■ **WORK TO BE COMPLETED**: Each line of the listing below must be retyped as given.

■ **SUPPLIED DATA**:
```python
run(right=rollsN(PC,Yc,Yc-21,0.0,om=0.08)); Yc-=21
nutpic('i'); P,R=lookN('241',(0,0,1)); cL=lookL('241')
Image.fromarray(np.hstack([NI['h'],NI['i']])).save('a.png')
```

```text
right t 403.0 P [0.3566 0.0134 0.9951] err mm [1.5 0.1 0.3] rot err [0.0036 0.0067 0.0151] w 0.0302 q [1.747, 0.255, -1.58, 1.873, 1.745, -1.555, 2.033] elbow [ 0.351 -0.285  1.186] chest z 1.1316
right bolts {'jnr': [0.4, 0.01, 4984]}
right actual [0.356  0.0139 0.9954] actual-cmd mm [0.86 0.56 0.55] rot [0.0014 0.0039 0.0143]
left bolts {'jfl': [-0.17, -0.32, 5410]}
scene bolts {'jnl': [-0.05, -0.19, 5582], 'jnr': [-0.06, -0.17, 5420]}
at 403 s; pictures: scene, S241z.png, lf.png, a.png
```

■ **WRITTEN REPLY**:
```python
run(right=rollsN(PC,Yc,Yc-21,0.0,om=0.08)); Yc-=21
nutpic('i'); P,R=lookN('241',(0,0,1)); cL=lookL('241')
Image.fromarray(np.hstack([NI['h'],NI['i']])).save('a.png')
```

```text
right t 403.0 P [0.3566 0.0134 0.9951] err mm [1.5 0.1 0.3] rot err [0.0036 0.0067 0.0151] w 0.0302 q [1.747, 0.255, -1.58, 1.873, 1.745, -1.555, 2.033] elbow [ 0.351 -0.285  1.186] chest z 1.1316
right bolts {'jnr': [0.4, 0.01, 4984]}
right actual [0.356  0.0139 0.9954] actual-cmd mm [0.86 0.56 0.55] rot [0.0014 0.0039 0.0143]
left bolts {'jfl': [-0.17, -0.32, 5410]}
scene bolts {'jnl': [-0.05, -0.19, 5582], 'jnr': [-0.06, -0.17, 5420]}
at 403 s; pictures: scene, S241z.png, lf.png, a.png
```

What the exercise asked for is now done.